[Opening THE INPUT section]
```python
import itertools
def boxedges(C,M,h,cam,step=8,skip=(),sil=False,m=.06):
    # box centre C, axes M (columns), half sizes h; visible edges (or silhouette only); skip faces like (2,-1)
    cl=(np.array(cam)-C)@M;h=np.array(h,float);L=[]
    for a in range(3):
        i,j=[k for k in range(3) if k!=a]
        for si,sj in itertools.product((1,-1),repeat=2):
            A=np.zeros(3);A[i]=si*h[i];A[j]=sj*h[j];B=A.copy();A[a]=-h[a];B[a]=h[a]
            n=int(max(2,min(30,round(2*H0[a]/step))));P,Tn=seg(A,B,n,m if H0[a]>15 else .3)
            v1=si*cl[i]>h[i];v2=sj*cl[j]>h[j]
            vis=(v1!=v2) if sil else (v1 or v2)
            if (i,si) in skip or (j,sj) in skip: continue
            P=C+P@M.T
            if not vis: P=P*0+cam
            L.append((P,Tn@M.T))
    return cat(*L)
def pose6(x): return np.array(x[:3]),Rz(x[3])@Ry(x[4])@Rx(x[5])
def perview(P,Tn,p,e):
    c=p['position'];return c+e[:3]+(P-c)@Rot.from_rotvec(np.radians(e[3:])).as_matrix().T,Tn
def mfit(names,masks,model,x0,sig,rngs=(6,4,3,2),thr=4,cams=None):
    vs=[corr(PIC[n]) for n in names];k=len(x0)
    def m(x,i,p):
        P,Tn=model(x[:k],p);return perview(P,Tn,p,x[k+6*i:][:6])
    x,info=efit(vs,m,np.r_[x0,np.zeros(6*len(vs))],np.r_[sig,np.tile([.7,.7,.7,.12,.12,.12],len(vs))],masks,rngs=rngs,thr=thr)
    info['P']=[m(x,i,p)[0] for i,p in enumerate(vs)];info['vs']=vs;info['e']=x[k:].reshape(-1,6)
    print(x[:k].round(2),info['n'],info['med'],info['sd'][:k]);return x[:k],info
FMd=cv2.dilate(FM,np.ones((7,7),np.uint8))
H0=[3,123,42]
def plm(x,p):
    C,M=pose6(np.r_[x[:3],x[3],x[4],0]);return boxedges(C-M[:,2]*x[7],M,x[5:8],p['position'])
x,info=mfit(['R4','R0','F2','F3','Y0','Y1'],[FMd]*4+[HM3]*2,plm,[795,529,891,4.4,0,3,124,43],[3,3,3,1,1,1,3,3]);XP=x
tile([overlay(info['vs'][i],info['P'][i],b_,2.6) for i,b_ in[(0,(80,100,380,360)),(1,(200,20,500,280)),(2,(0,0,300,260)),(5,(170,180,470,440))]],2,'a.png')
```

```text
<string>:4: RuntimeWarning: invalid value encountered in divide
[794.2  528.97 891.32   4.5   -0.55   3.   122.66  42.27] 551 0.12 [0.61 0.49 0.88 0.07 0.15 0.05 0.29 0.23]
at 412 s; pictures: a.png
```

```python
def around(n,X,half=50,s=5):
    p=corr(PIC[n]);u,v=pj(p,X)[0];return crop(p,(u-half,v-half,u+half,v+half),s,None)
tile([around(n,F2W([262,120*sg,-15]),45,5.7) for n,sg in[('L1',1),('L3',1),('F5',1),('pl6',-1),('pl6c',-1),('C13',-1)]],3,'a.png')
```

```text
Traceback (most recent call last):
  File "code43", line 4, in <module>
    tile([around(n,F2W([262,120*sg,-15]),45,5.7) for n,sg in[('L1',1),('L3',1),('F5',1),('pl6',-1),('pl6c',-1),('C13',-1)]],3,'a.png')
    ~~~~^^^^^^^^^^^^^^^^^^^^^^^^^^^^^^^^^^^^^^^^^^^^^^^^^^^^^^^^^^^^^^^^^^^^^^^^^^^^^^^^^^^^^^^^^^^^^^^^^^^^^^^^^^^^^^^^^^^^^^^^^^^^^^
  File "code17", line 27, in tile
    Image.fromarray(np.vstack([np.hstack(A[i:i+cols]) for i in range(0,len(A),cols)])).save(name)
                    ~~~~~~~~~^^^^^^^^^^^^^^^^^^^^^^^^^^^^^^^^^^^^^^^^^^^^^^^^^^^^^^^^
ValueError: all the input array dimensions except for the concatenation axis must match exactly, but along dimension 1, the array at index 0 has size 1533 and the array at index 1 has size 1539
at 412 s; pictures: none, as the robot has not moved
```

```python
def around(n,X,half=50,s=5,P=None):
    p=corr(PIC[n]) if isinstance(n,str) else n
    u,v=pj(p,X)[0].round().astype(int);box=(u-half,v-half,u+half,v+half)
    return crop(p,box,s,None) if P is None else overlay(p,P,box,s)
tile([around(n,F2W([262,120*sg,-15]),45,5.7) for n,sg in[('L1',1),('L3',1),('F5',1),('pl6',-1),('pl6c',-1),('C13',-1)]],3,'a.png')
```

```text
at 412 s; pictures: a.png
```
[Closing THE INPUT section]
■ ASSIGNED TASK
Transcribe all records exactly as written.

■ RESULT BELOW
```python
import itertools
def boxedges(C,M,h,cam,step=8,skip=(),sil=False,m=.06):
    # box centre C, axes M (columns), half sizes h; visible edges (or silhouette only); skip faces like (2,-1)
    cl=(np.array(cam)-C)@M;h=np.array(h,float);L=[]
    for a in range(3):
        i,j=[k for k in range(3) if k!=a]
        for si,sj in itertools.product((1,-1),repeat=2):
            A=np.zeros(3);A[i]=si*h[i];A[j]=sj*h[j];B=A.copy();A[a]=-h[a];B[a]=h[a]
            n=int(max(2,min(30,round(2*H0[a]/step))));P,Tn=seg(A,B,n,m if H0[a]>15 else .3)
            v1=si*cl[i]>h[i];v2=sj*cl[j]>h[j]
            vis=(v1!=v2) if sil else (v1 or v2)
            if (i,si) in skip or (j,sj) in skip: continue
            P=C+P@M.T
            if not vis: P=P*0+cam
            L.append((P,Tn@M.T))
    return cat(*L)
def pose6(x): return np.array(x[:3]),Rz(x[3])@Ry(x[4])@Rx(x[5])
def perview(P,Tn,p,e):
    c=p['position'];return c+e[:3]+(P-c)@Rot.from_rotvec(np.radians(e[3:])).as_matrix().T,Tn
def mfit(names,masks,model,x0,sig,rngs=(6,4,3,2),thr=4,cams=None):
    vs=[corr(PIC[n]) for n in names];k=len(x0)
    def m(x,i,p):
        P,Tn=model(x[:k],p);return perview(P,Tn,p,x[k+6*i:][:6])
    x,info=efit(vs,m,np.r_[x0,np.zeros(6*len(vs))],np.r_[sig,np.tile([.7,.7,.7,.12,.12,.12],len(vs))],masks,rngs=rngs,thr=thr)
    info['P']=[m(x,i,p)[0] for i,p in enumerate(vs)];info['vs']=vs;info['e']=x[k:].reshape(-1,6)
    print(x[:k].round(2),info['n'],info['med'],info['sd'][:k]);return x[:k],info
FMd=cv2.dilate(FM,np.ones((7,7),np.uint8))
H0=[3,123,42]
def plm(x,p):
    C,M=pose6(np.r_[x[:3],x[3],x[4],0]);return boxedges(C-M[:,2]*x[7],M,x[5:8],p['position'])
x,info=mfit(['R4','R0','F2','F3','Y0','Y1'],[FMd]*4+[HM3]*2,plm,[795,529,891,4.4,0,3,124,43],[3,3,3,1,1,1,3,3]);XP=x
tile([overlay(info['vs'][i],info['P'][i],b_,2.6) for i,b_ in[(0,(80,100,380,360)),(1,(200,20,500,280)),(2,(0,0,300,260)),(5,(170,180,470,440))]],2,'a.png')
```

```text
<string>:4: RuntimeWarning: invalid value encountered in divide
[794.2  528.97 891.32   4.5   -0.55   3.   122.66  42.27] 551 0.12 [0.61 0.49 0.88 0.07 0.15 0.05 0.29 0.23]
at 412 s; pictures: a.png
```

```python
def around(n,X,half=50,s=5):
    p=corr(PIC[n]);u,v=pj(p,X)[0];return crop(p,(u-half,v-half,u+half,v+half),s,None)
tile([around(n,F2W([262,120*sg,-15]),45,5.7) for n,sg in[('L1',1),('L3',1),('F5',1),('pl6',-1),('pl6c',-1),('C13',-1)]],3,'a.png')
```

```text
Traceback (most recent call last):
  File "code43", line 4, in <module>
    tile([around(n,F2W([262,120*sg,-15]),45,5.7) for n,sg in[('L1',1),('L3',1),('F5',1),('pl6',-1),('pl6c',-1),('C13',-1)]],3,'a.png')
    ~~~~^^^^^^^^^^^^^^^^^^^^^^^^^^^^^^^^^^^^^^^^^^^^^^^^^^^^^^^^^^^^^^^^^^^^^^^^^^^^^^^^^^^^^^^^^^^^^^^^^^^^^^^^^^^^^^^^^^^^^^^^^^^^^^
  File "code17", line 27, in tile
    Image.fromarray(np.vstack([np.hstack(A[i:i+cols]) for i in range(0,len(A),cols)])).save(name)
                    ~~~~~~~~~^^^^^^^^^^^^^^^^^^^^^^^^^^^^^^^^^^^^^^^^^^^^^^^^^^^^^^^^
ValueError: all the input array dimensions except for the concatenation axis must match exactly, but along dimension 1, the array at index 0 has size 1533 and the array at index 1 has size 1539
at 412 s; pictures: none, as the robot has not moved
```

```python
def around(n,X,half=50,s=5,P=None):
    p=corr(PIC[n]) if isinstance(n,str) else n
    u,v=pj(p,X)[0].round().astype(int);box=(u-half,v-half,u+half,v+half)
    return crop(p,box,s,None) if P is None else overlay(p,P,box,s)
tile([around(n,F2W([262,120*sg,-15]),45,5.7) for n,sg in[('L1',1),('L3',1),('F5',1),('pl6',-1),('pl6c',-1),('C13',-1)]],3,'a.png')
```

```text
at 412 s; pictures: a.png
```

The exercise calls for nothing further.